①将軍が、諸侯によって敵軍を揺れ動かす状態は、敵軍を散らして戦闘に至ることがない戦地「散地」と言える。

②多くの諸侯が出現して戦争を仕掛けるように装えば、ひたすら敵軍を分断させるのである。

③分断された敵軍は出現した多くの諸侯を敵と見なすが、兵士数を比較させれば、その敵軍を散らし消すのである。

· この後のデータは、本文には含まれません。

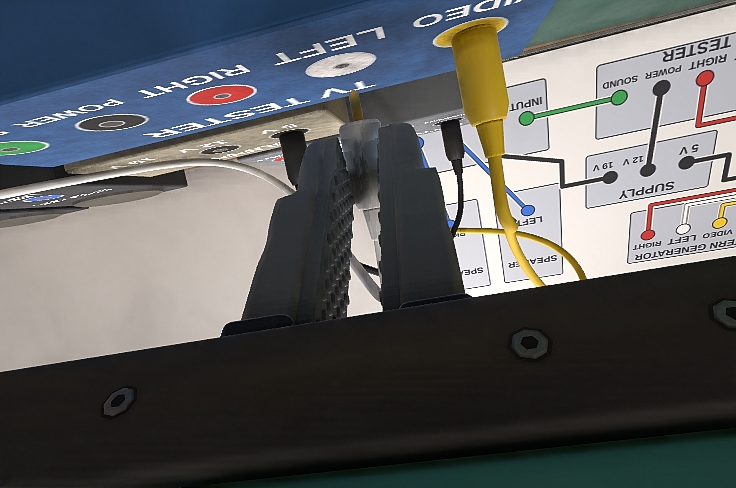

④出現した多くの諸侯が、ひたすら分断された敵軍を恐れ震えさせれば、自軍の兵士達には実際の職務が無い状態と言えるのである。
書き下し文
①諸の侯に其の戦(そよ)げしむ地は、散と為す。

②諸なる侯ありて戦わんと為せば、地(た)だ其の散らしむなり。

③諸は侯を其の為すも、地を戦わしめば、散(さん)するなり。

④侯の地(た)だ其の戦(おのの)かしめば、諸は散たりを為(な)すなり。
<語句の注>
・「諸」は①あなた、②多くの、③④彼ら、の意味。
・「侯」は①②③④諸侯、の意味。
・「戦」は①揺れ動く、②戦をする、③優劣を争う、④(恐れや寒さのために)震える、の意味。
・「其」は①②③④敵の代名詞の意味。
・「地」は①状態、②ひたすら、③状態、④ひたすら、の意味。
・「為」は①~言える、②装う、③見なす、④~と言える、の意味。
・「散」は①其十一1-1①「散」、②分かれる、③散らし消す、④実際の職務がないさま、の意味。
<解読の注>
・孫子(講談社)の原文は「諸侯戰其地者、為散」と「者」が入るが、中國哲學書電子化計劃「銀雀山漢墓竹簡(孫子)」の原文に従った。
・この句には四通りの書き下し文と解読文がある。①②③④と付番して、以下、それぞれについて解説する。

<①について>
・特に無し。

<②について>
・「散」の“分かれる”は、多くの諸侯に対応するために敵軍が分断すること解釈できるため、使役形で「敵軍を分断させる」と解読。

<③について>
・「諸」の“彼ら”は、②「敵軍を分断させる」に基づき、「分断された敵軍」と解読。

・「侯」には、②の「多くの諸侯が出現する」の意味が積み上げられていると解釈。結果、「出現した多くの諸侯」と解読。④も同様に解読。

・「地を戦う」の直訳は“状態の優劣を争う”となる。これは「分断された敵軍」が「出現した多くの諸侯」と優劣を比較すると解釈。分断された敵軍は兵士数が少なく、出現した各諸侯は分断していないため十分な兵士数を備えていると推察できるため、“優劣を争う”事柄は兵士数と解釈できる。結果、使役形で「兵士数を比較させる」と解読。

<④について>
・「戦」の“(恐れや寒さのために)震える”は、「出現した多くの諸侯」が③「分断された敵軍」を恐れ震えさせることと考察。結果、「分断された敵軍を恐れ震えさせる」と補って解読。

・「諸」の“彼ら”は、出現した多くの諸侯が分断された敵軍を散らし消す結果、敵軍と戦闘することがない者と考察。結果、「自軍の兵士達」と解読。